Leonard comes over to where I’m sitting. He has to sort of scootch/crawl because the walls of my castle aren’t very high and he doesn’t want to be seen.

“I couldn’t sleep,” he says.

“Why not?” I ask.

“I was thinking about you.”

“Thinking what?” I ask, although I think I know.

“I want to know all your secrets,” Leonard says.

“I don’t have any,” I say. “I am secretless.”

Leonard smiles, as if I am a naughty child caught in an obvious lie. “You remind me of something,” he says. He puts his hand on my breast.

“Something like what?” I whisper. He kneads my breast thoughtfully. It’s the left one, the smaller one. I wish he had chosen the right. My nipple stands up inside my nightgown.

He is quiet for a long time, kneading. I have to work hard to keep from breaking the silence.

At last, he says: “Home.”

I sit back a little bit. Then I reach down, pull off my underwear, and spread my legs wide.

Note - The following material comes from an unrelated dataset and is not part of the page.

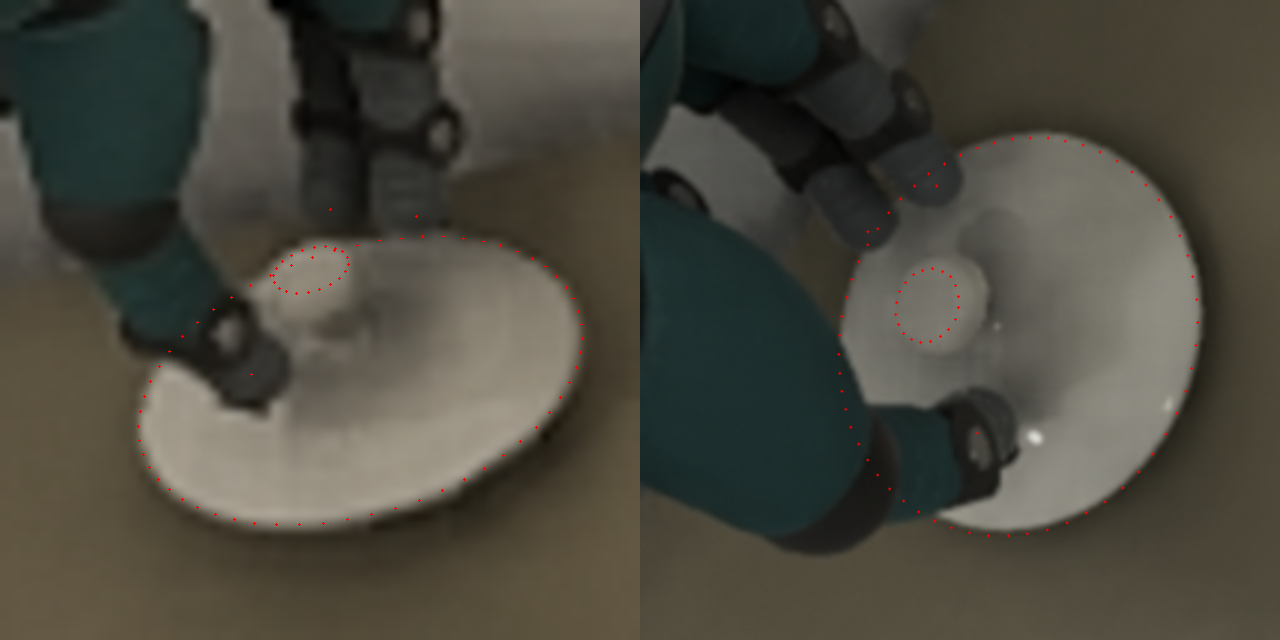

I wake in the morning to the sound of Leonard’s screaming. I’m curled up, the way I always used to sleep with my husband, only of course my husband is not there and I’m covered in sand. Leonard stamps a foot and more of it flies into my face.

“You bitch,” he says. “You stupid whore.”

I sit up. “What?” I’m hurt, and a little sore from the sex, and I’m starting to think there’s some sand up inside me, and now there’s sand in my eye.

Leonard kicks more sand at me, then leaps away. I look around and see, through my battlements, that his beautiful egg is nowhere to be seen.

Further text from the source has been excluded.